Le 13 mars dernier, les journaux télévisés du monde entier ont présenté " la bombe conventionnelle la plus puissante qui soit " : elle venait, disait-on, d'être mise au point par des ingénieurs américains.
Quelques images furtives, aimablement fournies par les services d'information du Pentagone, dévoilaient la merveille, taille élancée malgré ses dix mille kilos. Nous étions invités à admirer son efficacité : une lueur intense sur un ciel crépusculaire, puis une gigantesque boule de poussière dont l'avion qui avait lancé la bombe s'éloignait de tout la force de ses moteurs. Un bref commentaire autorisé accompagnait cette démonstration de puissance : l'essai avait pleinement réussi et la bombe était au point.
Le voile du secret est retombé sur cette arme mystérieuse. L'opinion publique mondiale est laissée à ses interrogations. Et Saddam Hussein, destinataire avoué de cette menace terrible, est prié d'en méditer les conséquences sur son armée.
Les lignes qui suivent, décrivent à l'intention de tous les hommes à la conscience droite, ce que le gouvernement américain dissimule encore. Elles rapportent ce que les rares spécialistes de cette bombe secrète ne disent entre eux qu'à mi-voix. Ils lui ont donné le nom fleuri de " faucheuse de marguerites " (daisy cutter en américain). Cet aimable qualificatif décrit une des armes les plus meurtrières qui soient.
Sous sa forme habituelle, elle apparaît comme un monstre de huit tonnes, qu'aucun bombardier n'est capable de transporter. On l'installe dans un avion de transport géant. Celui-ci la largue à deux mille mètres au-dessus de sa cible. Descendue à bonne distance du sol, elle disperse dans l'air un immense aérosol, mélange de polystyrène, de poudre d'aluminium et de nitrate d'ammonium. Dès que l'aérosol a atteint un volume suffisant, un détonateur y met le feu. L'air, l'eau et le sol, pénétrés de millions de particules incandescentes, brûlent dans un rayon de plusieurs centaines de mètres. Rien n'y échappe.

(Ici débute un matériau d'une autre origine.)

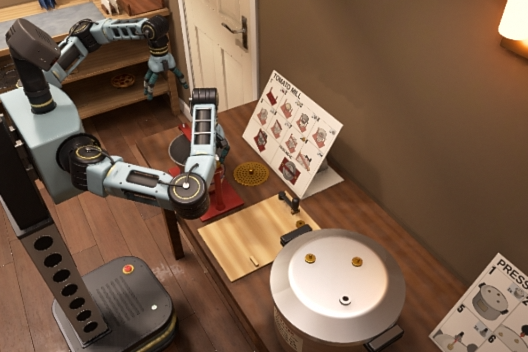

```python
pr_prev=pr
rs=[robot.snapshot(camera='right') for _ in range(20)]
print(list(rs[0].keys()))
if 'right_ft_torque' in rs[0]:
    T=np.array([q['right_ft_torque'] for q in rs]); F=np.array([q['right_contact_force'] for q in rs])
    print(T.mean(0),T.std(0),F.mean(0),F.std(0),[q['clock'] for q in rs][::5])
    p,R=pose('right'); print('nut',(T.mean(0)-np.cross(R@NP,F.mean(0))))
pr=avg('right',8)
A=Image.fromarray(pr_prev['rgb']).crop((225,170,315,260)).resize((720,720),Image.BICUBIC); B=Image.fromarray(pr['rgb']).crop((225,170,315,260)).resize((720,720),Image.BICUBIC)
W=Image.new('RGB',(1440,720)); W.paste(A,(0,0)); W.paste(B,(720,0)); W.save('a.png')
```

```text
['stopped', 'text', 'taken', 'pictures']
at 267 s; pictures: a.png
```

Mais les effets dévastateurs de la faucheuse de marguerites ne s'arrêtent pas à cette boule infernale. Son explosion provoque aussi une gigantesque surpression à laquelle aucun mur, aucune barrière, aucun obstacle ne résistent. Son souffle et aussi puissant que celui d'une bombe atomique de petit calibre. Même les mines les mieux enterrées dans le sol, lui cèdent : elles sautent toutes à la fois.
Plus fort encore : pour entretenir sa combustion, Daisy Cutter aspire en son centre tout l'oxygène de l'air. Elle n'en laisse pas aux être vivants qui ont la mauvaise fortune de se trouver à sa portée. Les bunkers, les souterrains mêmes, ne protègent personne contre cet effet-là. Ceux qui se croient à l'abri dans de profonds refuges, sont proprement asphyxiés. Selon les descriptions les plus précises, leurs poumons sont arrachés de leurs corps.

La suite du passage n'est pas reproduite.